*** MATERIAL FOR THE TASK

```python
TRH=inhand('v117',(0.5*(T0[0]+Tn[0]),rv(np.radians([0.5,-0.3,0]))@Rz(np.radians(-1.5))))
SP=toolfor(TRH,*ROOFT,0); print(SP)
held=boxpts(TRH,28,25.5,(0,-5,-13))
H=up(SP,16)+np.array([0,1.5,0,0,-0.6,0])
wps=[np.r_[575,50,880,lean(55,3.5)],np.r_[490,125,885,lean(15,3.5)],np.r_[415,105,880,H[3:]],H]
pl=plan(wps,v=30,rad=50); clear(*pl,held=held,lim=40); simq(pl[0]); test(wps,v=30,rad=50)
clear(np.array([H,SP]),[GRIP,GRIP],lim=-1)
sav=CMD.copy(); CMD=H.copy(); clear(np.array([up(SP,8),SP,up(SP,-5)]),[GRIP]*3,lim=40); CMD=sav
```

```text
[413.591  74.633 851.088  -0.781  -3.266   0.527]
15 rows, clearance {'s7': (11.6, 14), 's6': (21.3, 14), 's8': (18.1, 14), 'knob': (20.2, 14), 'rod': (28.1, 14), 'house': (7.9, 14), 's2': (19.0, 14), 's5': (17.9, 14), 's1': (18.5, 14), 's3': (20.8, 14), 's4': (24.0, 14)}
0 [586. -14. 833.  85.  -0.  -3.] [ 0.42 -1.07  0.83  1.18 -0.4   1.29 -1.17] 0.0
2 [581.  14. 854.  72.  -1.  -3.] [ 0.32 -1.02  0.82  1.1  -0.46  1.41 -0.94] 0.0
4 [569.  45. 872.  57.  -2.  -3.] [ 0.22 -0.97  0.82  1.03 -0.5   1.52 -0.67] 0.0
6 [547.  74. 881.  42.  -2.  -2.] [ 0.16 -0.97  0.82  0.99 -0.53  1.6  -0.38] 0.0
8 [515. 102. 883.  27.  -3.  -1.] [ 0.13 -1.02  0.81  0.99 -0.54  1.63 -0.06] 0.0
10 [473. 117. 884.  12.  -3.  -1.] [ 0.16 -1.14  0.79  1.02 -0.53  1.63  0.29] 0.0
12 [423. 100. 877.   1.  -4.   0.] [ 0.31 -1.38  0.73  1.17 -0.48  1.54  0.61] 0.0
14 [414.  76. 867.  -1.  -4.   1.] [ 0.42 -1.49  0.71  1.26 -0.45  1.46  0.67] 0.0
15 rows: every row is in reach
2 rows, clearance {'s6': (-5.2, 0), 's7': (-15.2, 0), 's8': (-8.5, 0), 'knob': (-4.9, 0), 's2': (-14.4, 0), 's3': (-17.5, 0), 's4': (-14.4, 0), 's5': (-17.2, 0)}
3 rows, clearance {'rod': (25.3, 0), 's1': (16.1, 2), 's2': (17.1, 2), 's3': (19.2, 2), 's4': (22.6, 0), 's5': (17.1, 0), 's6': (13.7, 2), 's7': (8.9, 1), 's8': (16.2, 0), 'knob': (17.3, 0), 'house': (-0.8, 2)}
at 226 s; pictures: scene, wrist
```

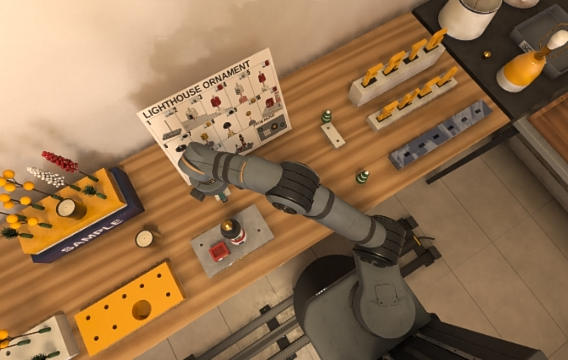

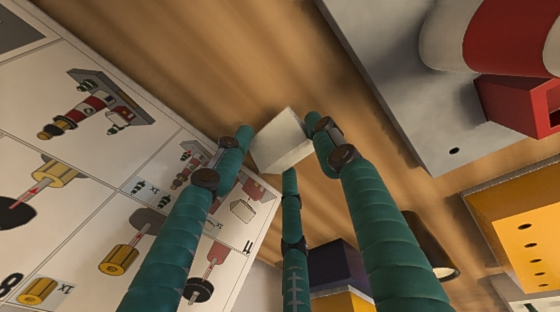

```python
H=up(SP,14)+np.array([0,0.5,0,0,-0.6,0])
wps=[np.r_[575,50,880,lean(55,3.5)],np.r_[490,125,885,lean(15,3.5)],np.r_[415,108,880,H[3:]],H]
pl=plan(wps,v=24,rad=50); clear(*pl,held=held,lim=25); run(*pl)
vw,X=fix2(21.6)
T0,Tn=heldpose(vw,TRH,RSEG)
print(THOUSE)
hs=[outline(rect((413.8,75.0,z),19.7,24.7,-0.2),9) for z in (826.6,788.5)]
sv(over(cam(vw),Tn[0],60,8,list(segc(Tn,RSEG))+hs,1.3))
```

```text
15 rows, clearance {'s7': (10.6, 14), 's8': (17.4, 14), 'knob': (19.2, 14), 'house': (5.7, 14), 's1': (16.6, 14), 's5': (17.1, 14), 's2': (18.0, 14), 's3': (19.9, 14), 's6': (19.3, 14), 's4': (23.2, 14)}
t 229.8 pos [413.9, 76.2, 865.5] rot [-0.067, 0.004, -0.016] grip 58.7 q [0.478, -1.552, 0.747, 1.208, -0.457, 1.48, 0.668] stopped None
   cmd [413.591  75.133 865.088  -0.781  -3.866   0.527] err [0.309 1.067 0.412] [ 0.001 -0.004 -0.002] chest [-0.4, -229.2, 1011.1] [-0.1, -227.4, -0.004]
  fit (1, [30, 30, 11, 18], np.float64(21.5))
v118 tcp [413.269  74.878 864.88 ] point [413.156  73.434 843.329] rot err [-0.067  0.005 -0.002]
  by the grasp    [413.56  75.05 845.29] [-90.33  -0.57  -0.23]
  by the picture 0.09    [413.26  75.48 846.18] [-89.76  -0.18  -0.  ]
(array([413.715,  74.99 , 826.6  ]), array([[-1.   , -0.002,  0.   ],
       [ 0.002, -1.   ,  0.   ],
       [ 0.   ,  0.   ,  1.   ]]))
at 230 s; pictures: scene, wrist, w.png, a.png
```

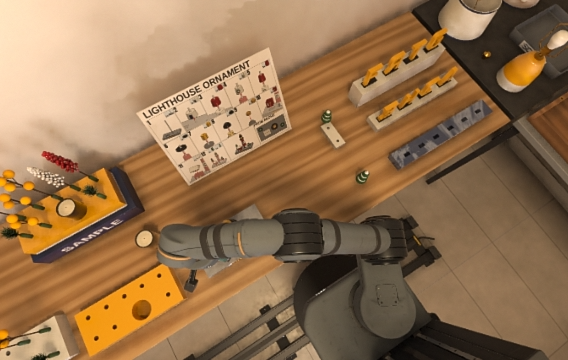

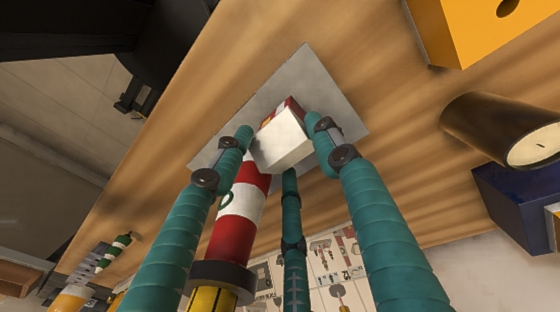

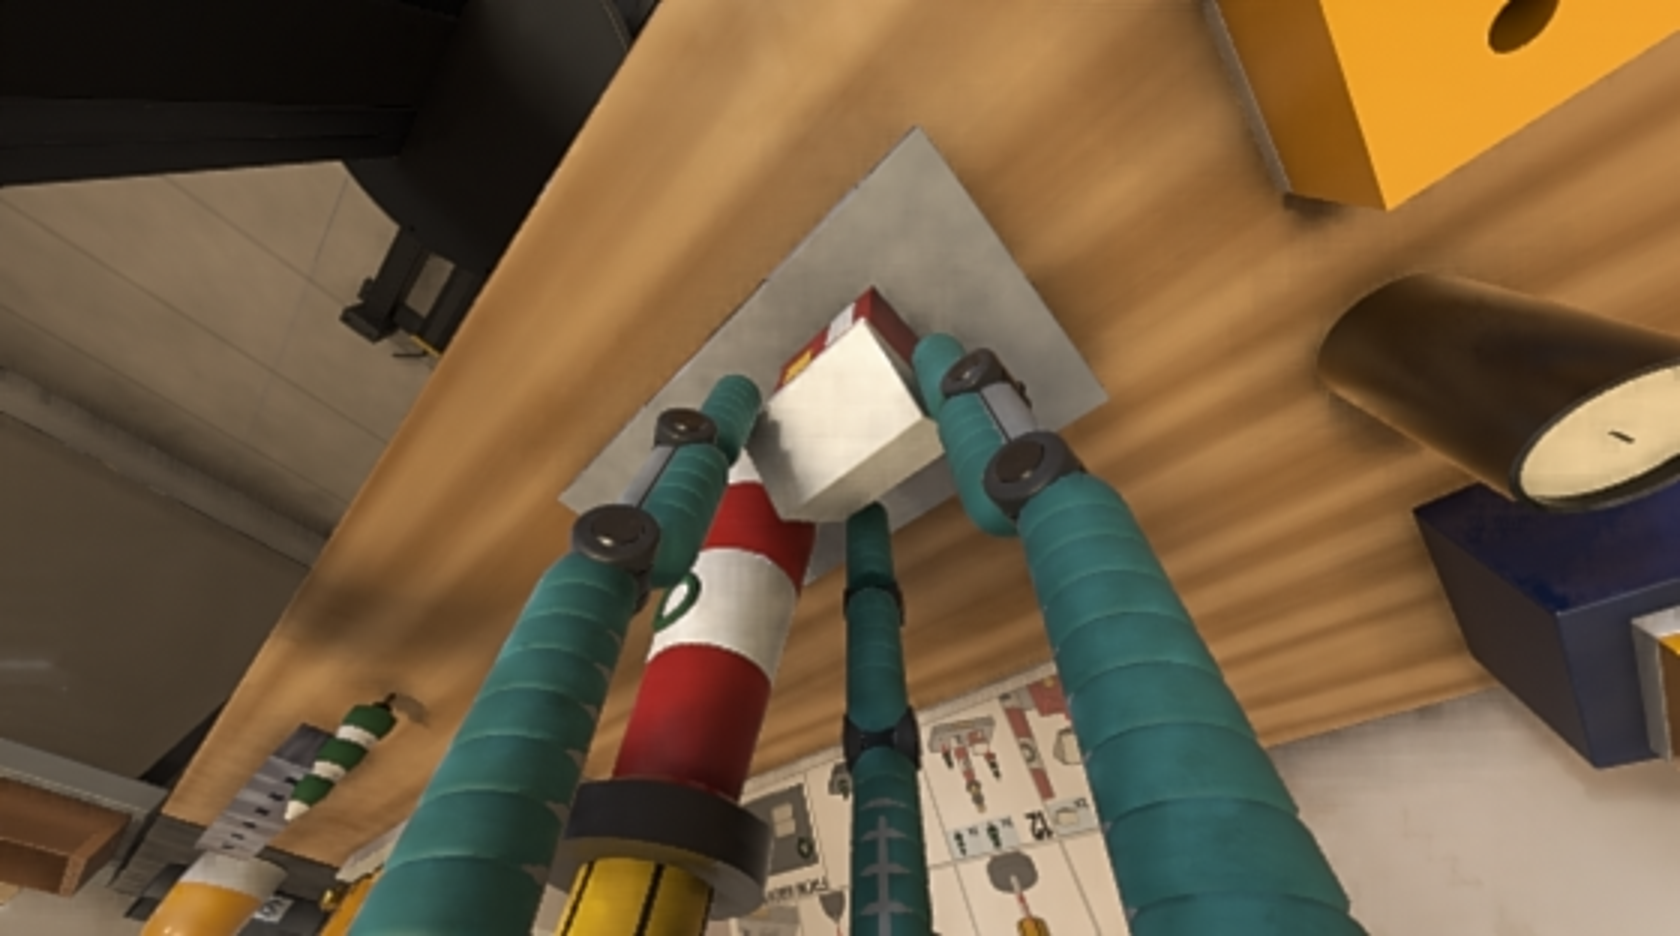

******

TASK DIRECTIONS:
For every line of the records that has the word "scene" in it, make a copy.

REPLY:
at 226 s; pictures: scene, wrist
at 230 s; pictures: scene, wrist, w.png, a.png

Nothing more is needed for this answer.